Me retaba, su mirada me desafiaba burlona, lejos de protestar o de rogar su rostro mostraba determinación, resistencia, ¡Dios como la deseé!

-        “¿Qué pasa, te ha dejado caliente esa golfa y ahora quieres desahogarte?”

-        “Estás celosa, eso es” – Le lancé una mirada de triunfo a la que Carmen respondió con una risa corta y despreciativa.

-         “¿Estás de coña? ¡Follátela si te da la gana , me da igual!” – ahora fui yo el que rió, su semblante se endureció, la había vuelto a enfadar e intentó de nuevo librarse de mi.

-        “¡Estate quieta, coño!” – Ya ni siquiera sabía por qué la intentaba retener.

-        “Pues si necesitas desahogarte vete al baño y te la meneas, pero a mi me dejas en paz”

-        “¿Contigo aquí me voy a hacer una paja? ¡tú si que estás de coña!”

La solté y con rapidez elevé su chándal para quitárselo. Tras la primera sorpresa intento evitarlo pero ya tenía su cabeza tapada por la prenda, ¿por qué coño se había puesto sujetador para estar en casa? Sin duda era una barrera mas que interponía ante mí.

-        “¡Déjate, joder!” – en la lucha dio un traspiés y perdió el equilibrio. Fue suficiente para acabar de despojarla del chándal. El pantalón, enrollado en sus pies, le entorpecía el movimiento. Intenté acceder al cierre del sujetador en la espalda, Carmen adivinó mi intención y se apretó contra la pared. La rabia se apoderó de mí, cogí el sostén por el centro y levanté de un golpe la prenda liberando sus pechos. Sin soltar la prenda la amenacé – “Me dejas o te lo arranco”

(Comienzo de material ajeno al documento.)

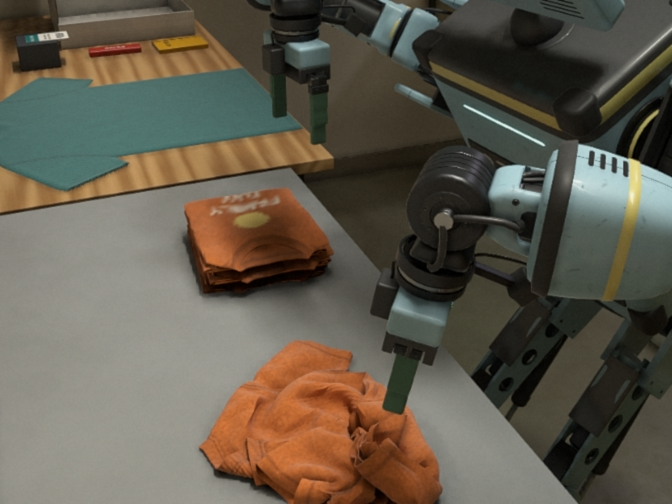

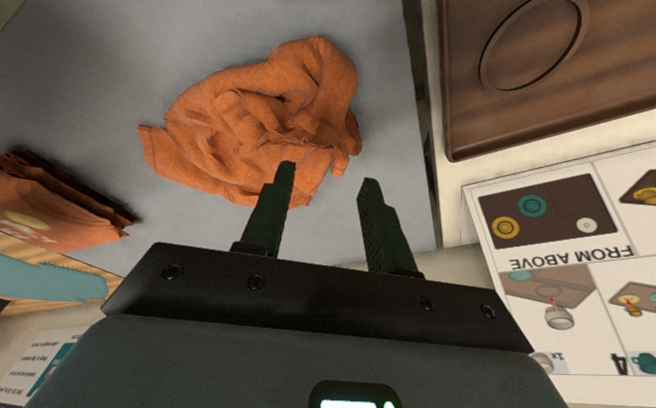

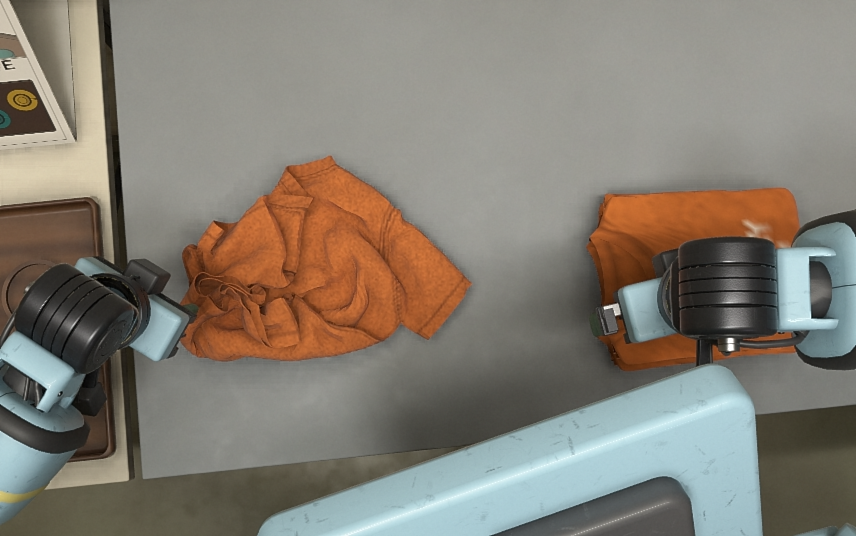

-        “¡Suéltame, no tienes derecho…”

Tiré del sujetador y la atraje hacia mi, al separarse de la pared llevé mis manos hacia el broche en su espalda y su reacción fue inmediata. La fuerza del impacto contra la pared aplastó mis dedos flexionados, un escozor lacerante me recorrió la mano y ascendió como un relámpago por el brazo, Carmen cerró los ojos y un rictus de dolor apareció en su rostro. Sin saber lo que hacía tiré con todas mis fuerzas del cierre que se rompió con un crujido. Una parte de mi no se creía lo que estaba sucediendo pero no atendí a ese retazo de cordura y le bajé los tirantes para terminar de quitarle el destrozado sujetador.

-        “¡Lo has roto, animal!”

Sus manos golpearon mi pecho una dos veces. La inmovilicé con mis brazos y la lleve arrastrando hasta nuestra habitación sin atender a sus palabras., Una vez allí la solté dejándola caer en la cama.

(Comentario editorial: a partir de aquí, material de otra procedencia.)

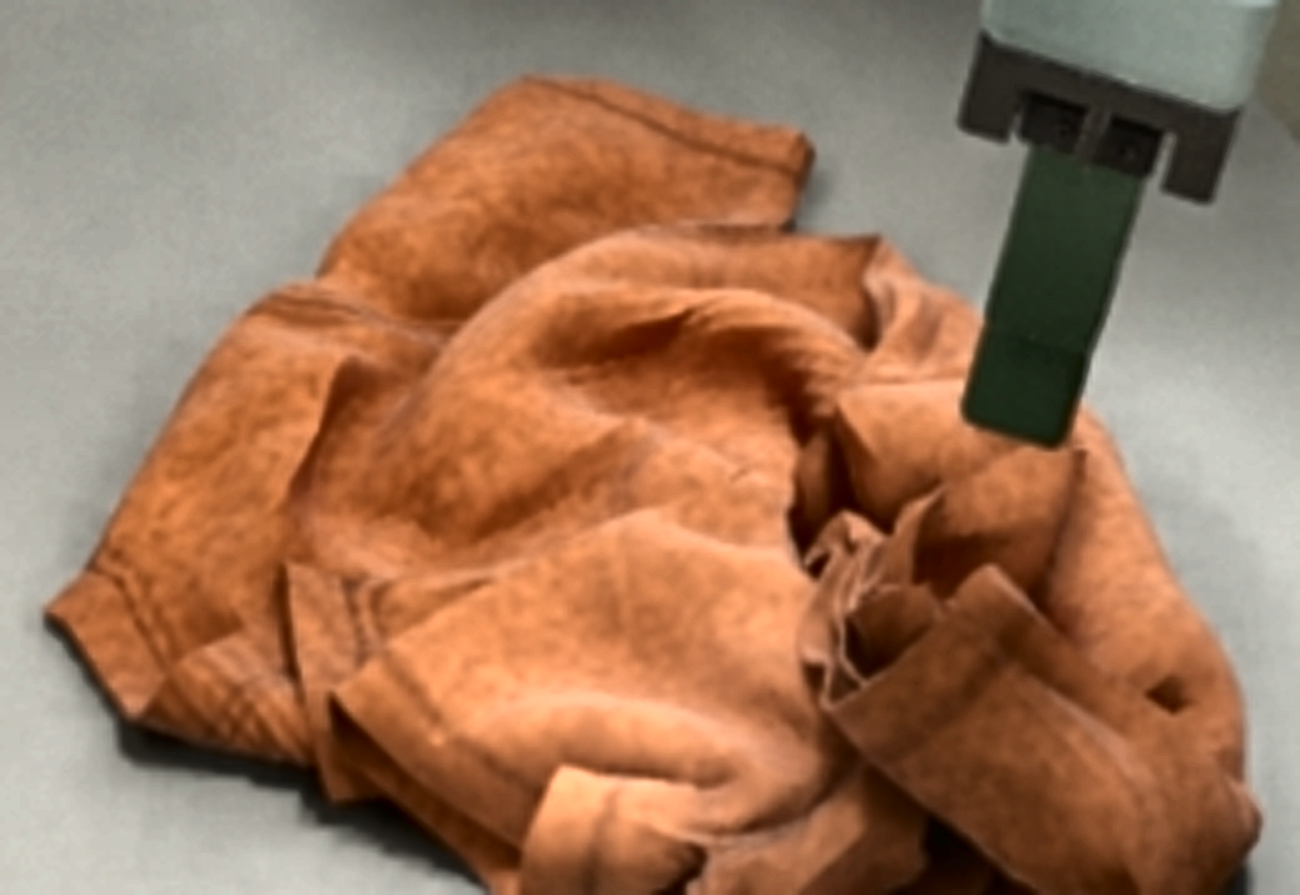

Carmen tenía los ojos muy abiertos, sin dar crédito a lo que estaba sucediendo. Por un instante pensé que estaba asustada pero no fue eso lo que sus ojos me transmitieron.

Tirada en la cama, con el pelo revuelto y la respiración agitada, apoyada en sus brazos me miraba con ansiedad sin saber bien lo que iba a suceder. En sus ojos había también deseo, un deseo salvaje. La expresión de su rostro mutaba en segundos desde la provocación soez de una furcia a la que no conocía hasta la expectación anhelante que me devolvía la imagen de mi esposa. Saltando de una a otra, su conducta me alertaba sobre lo que estaba sucediendo en su quebrada mente, pero mi excitación me impidió hacer caso a lo que intuía.